Vukosa, of Los Angeles, will face Aaron Brink of Huntington Beach, in Brink’s professional debut. Quezada, of Bakersfield, will meet Emanuel Laurents, of Los Angeles, who is also making his pro debut.
Also on the card: Rita Valantini of Los Angeles in her debut against Kim Reed (1-3) in a women’s featherweight bout; Sergio Espinoza (5-0) against Jose Rico (2-1) in a junior featherweight fight; Ulises Caballeros (3-0) versus Frankie Rios (1-0) in a junior middleweight fight; and welterweight Alfonso Gomez (2-1) against an opponent to be determined.
First bout is at 7:30; tickets, priced at $25 and $35, can be purchased at the Marriott.
Golf
Charles Howell III was named the PGA Tour’s rookie of the year after winning $1.52 million in prize money.
Bob Gilder was named rookie of the year on the Senior PGA Tour after finishing eighth on the money list with $1.68 million.
Howell, 22, made the cut in 20 of 24 starts this year and had five top-10 finishes. His best outing came in July at the Greater Milwaukee Open, where he lost in a playoff to Shigeki Maruyama.
Gilder, 50, won the Verizon Classic in February and the Senior Tour Championship in October.
Joe Durant, 37, was named the PGA Tour’s comeback player of the year.
Jurisprudence
The illness that left Al Unser Jr.’s daughter paralyzed from the waist down wasn’t diagnosed quickly enough, a lawsuit contends.

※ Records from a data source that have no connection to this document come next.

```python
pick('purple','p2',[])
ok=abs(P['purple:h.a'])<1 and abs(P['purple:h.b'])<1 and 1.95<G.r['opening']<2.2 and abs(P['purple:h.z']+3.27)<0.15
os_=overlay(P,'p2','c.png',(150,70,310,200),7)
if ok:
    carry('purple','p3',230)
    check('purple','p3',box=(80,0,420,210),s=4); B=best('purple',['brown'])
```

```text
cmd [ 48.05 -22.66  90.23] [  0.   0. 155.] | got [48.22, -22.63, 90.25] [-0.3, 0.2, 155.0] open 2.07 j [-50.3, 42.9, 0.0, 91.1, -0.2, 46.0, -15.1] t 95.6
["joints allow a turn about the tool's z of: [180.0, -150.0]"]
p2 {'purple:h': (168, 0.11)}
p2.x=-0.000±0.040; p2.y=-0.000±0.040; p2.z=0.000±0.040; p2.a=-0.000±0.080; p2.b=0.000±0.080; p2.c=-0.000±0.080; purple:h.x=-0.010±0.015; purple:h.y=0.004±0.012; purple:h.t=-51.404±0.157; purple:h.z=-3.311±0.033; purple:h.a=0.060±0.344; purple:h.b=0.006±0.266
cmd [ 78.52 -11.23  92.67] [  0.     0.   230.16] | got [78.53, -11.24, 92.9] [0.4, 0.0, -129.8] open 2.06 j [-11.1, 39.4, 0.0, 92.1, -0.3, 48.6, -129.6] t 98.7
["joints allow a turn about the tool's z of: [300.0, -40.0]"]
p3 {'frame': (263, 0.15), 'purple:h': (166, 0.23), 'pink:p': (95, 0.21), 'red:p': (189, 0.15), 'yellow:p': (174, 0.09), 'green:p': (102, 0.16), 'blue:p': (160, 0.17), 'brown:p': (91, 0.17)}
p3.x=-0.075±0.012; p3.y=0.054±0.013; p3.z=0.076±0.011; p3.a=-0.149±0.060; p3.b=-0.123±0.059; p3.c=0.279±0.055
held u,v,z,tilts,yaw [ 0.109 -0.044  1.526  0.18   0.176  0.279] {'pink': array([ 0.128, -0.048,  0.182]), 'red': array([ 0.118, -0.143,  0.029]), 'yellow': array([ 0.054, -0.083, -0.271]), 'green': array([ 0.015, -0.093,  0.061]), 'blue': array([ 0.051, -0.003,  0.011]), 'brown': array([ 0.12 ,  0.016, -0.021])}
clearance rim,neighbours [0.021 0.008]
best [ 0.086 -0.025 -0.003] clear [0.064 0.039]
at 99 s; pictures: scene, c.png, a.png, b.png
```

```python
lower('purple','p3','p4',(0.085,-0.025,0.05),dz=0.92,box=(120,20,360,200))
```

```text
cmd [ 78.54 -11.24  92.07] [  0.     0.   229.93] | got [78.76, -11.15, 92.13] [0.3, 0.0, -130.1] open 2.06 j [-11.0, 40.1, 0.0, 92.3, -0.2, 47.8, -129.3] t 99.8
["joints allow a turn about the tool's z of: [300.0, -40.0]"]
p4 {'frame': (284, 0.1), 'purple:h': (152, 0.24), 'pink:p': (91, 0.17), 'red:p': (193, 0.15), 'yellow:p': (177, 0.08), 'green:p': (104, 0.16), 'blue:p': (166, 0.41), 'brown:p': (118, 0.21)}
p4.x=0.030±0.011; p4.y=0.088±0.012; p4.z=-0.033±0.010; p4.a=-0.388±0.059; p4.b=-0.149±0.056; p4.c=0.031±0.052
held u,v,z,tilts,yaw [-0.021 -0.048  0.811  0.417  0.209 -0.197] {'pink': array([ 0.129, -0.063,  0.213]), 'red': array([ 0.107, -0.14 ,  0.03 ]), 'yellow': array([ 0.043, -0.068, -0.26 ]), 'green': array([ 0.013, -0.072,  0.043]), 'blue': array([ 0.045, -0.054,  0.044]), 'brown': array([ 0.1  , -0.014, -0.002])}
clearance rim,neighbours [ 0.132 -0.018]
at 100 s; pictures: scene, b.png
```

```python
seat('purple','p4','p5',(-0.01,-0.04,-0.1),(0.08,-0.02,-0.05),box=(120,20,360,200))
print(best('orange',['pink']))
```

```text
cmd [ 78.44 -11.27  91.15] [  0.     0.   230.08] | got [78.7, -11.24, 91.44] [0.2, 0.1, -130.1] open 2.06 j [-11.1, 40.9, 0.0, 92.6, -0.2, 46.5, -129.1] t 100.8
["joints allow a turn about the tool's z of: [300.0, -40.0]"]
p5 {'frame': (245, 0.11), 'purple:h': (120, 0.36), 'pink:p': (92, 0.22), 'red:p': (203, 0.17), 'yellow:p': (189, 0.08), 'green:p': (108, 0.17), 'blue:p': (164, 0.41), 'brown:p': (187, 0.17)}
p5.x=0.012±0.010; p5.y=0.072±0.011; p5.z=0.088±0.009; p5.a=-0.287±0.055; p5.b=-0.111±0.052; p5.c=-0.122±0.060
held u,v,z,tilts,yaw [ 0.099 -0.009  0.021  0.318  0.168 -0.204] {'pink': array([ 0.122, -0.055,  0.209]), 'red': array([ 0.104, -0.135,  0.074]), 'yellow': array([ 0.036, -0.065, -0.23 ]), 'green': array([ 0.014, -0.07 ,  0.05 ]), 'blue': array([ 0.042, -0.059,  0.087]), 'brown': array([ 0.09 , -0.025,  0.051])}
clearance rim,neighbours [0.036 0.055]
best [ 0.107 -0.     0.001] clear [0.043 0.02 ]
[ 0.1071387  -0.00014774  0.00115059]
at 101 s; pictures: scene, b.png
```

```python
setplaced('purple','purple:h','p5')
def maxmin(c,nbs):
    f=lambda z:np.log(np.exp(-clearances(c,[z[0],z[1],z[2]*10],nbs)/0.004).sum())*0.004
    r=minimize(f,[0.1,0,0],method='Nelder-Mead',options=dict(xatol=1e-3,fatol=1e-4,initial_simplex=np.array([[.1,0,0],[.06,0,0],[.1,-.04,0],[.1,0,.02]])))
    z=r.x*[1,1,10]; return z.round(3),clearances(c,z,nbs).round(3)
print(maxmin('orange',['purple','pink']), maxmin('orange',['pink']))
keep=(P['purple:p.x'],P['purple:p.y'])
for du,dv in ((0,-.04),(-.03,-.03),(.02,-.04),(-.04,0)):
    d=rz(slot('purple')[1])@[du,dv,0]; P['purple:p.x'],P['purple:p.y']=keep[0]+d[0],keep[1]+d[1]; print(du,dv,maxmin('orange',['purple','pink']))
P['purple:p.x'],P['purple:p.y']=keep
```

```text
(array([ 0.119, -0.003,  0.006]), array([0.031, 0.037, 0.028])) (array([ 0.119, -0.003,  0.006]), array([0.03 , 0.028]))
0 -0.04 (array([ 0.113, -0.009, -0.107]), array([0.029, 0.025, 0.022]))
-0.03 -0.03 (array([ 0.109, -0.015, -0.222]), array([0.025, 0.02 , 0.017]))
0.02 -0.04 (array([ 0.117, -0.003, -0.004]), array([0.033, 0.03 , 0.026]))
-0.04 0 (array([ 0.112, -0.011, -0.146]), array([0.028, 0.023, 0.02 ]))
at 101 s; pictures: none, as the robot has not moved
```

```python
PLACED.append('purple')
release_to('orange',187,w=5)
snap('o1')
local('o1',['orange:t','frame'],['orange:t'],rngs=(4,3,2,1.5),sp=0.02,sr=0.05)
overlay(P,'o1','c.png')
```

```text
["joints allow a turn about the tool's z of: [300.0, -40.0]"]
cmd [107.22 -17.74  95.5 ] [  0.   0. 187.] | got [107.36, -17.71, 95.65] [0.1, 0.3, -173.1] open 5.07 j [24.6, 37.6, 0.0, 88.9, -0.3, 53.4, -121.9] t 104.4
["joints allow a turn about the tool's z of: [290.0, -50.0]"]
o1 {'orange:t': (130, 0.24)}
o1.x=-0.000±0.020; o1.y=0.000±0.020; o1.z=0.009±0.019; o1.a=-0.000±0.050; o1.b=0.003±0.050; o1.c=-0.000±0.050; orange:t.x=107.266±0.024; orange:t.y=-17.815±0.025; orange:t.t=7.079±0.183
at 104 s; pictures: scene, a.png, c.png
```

Intensive steroid therapy was ordered too late “to have any therapeutic value” for Cody Unser, according to a complaint filed Dec. 5 in district court in Albuquerque against Presbyterian Hospital and Dr. Michael C. Shannon.
A Massachusetts law firm filed the lawsuit on behalf of Cody and her mother, Shelley.
The daughter of the two-time Indianapolis 500 winner became ill Feb. 5, 1999. The rare disease was diagnosed the next day as transverse myelitis.
If the therapy had been started faster, “Cody’s injuries would have been significantly minimized or completely avoided,” the lawsuit said.
Soccer
Surprise leader Newcastle stayed three points ahead at the top of the English Premier League with a 3-0 win over neighbor Middlesbrough at London. Also, Robbie Fowler scored three goals in Leeds’ 3-0 win at Bolton and defending champion Manchester United beat Everton, 2-0.
Former MLS coach Thomas Rongen was hired as coach of the U.S. under-20 soccer team.
Passings
Sports agent Richie Bry, who represented Darryl Strawberry among others, died of a heart attack at 67 in St. Louis (Story, B section). ... Hank Soar, a longtime American League umpire, died at 87 in Pawtucket, R.I. (Story, B section). ...
Bobby “Cotton” Gallimore, a jockey in the 1960s and more recently a trainer, died at 62 in Hot Springs, Ark. Gallimore died of cancer Friday. ... Tom McBride, an outfielder on the Boston Red Sox team that lost to St. Louis in the 1946 World Series, died at 87 in Wichita Falls, Texas.